Luzón M.J. (2022).“Coronavirus explainers” for public communication of science: everything the public needs to know. In Musolff, A., Breeze, R., Kondo, K. and Vilar-Lluch, S. (eds). Pandemic and Crisis Discourse. Bloomsbury Publishing. 10.5040/9781350232730.ch-006
Abstract
Disseminating knowledge to the public and communicating it by using engaging and non-technical language is particularly important in health-related crisis such as the Covid-19 pandemic, where the public must be able to take informed decisions. For this reason, explainers are being increasingly used to make information and knowledge related to the Covid-19 pandemic accessible and understandable by the wide public.
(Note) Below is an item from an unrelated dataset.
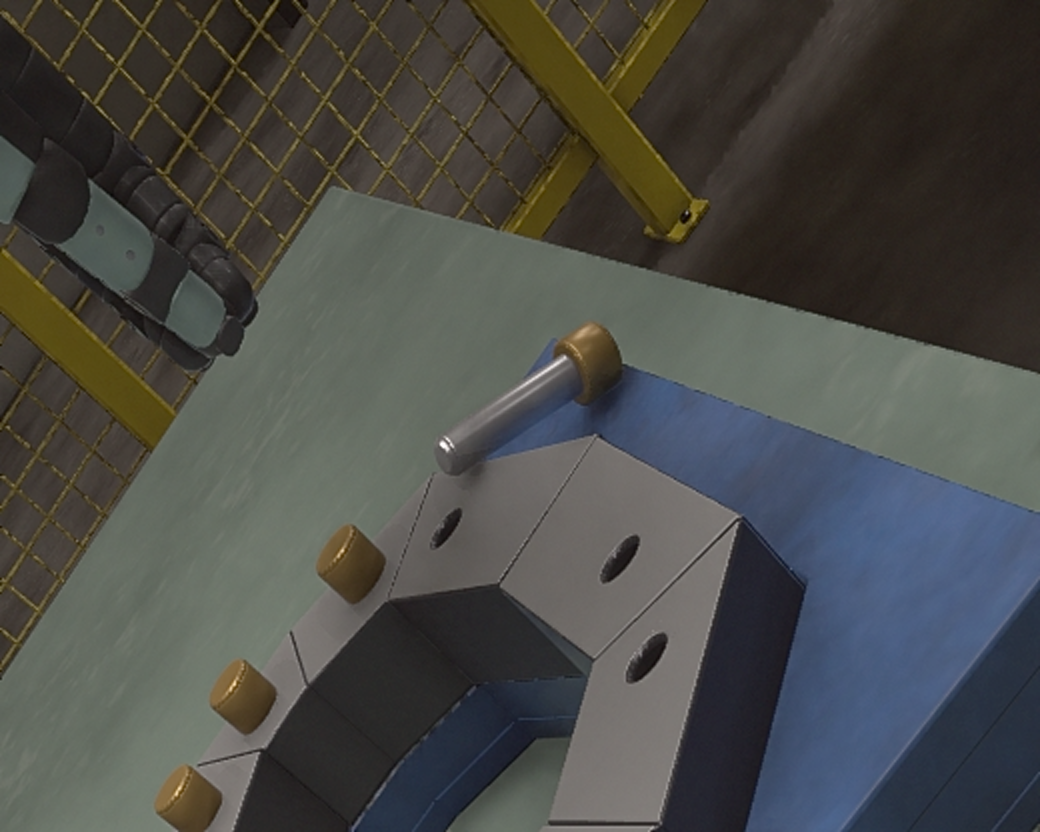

This study examines the ways in which Covid-19-related research is recontextualized in a corpus of 35 explainers published on various websites in English (e.g. scientific journal websites, such as Nature website, news websites, such as the BBC website, or explainer websites, such as Vox and FiveThirtyEight). Although explainers may take several formats (e.g. podcasts, videos), this paper focuses on explainers in a webtext format, i.e. texts that take advantage of the affordances of the Web to incorporate hypertext and combine various semiotic devices. A genre-based approach is complemented with multimodal analysis to determine the rhetorical and discourse features of these explainers. More specifically, the purpose of the study is to answer the following questions: how are these texts organized and what different elements and media do they incorporate? what discourse strategies do producers use to achieve the explanatory purpose of the genre and to engage the general public? How are various semiotic resources orchestrated to facilitate the comprehension of scientific concepts and to engage the audience?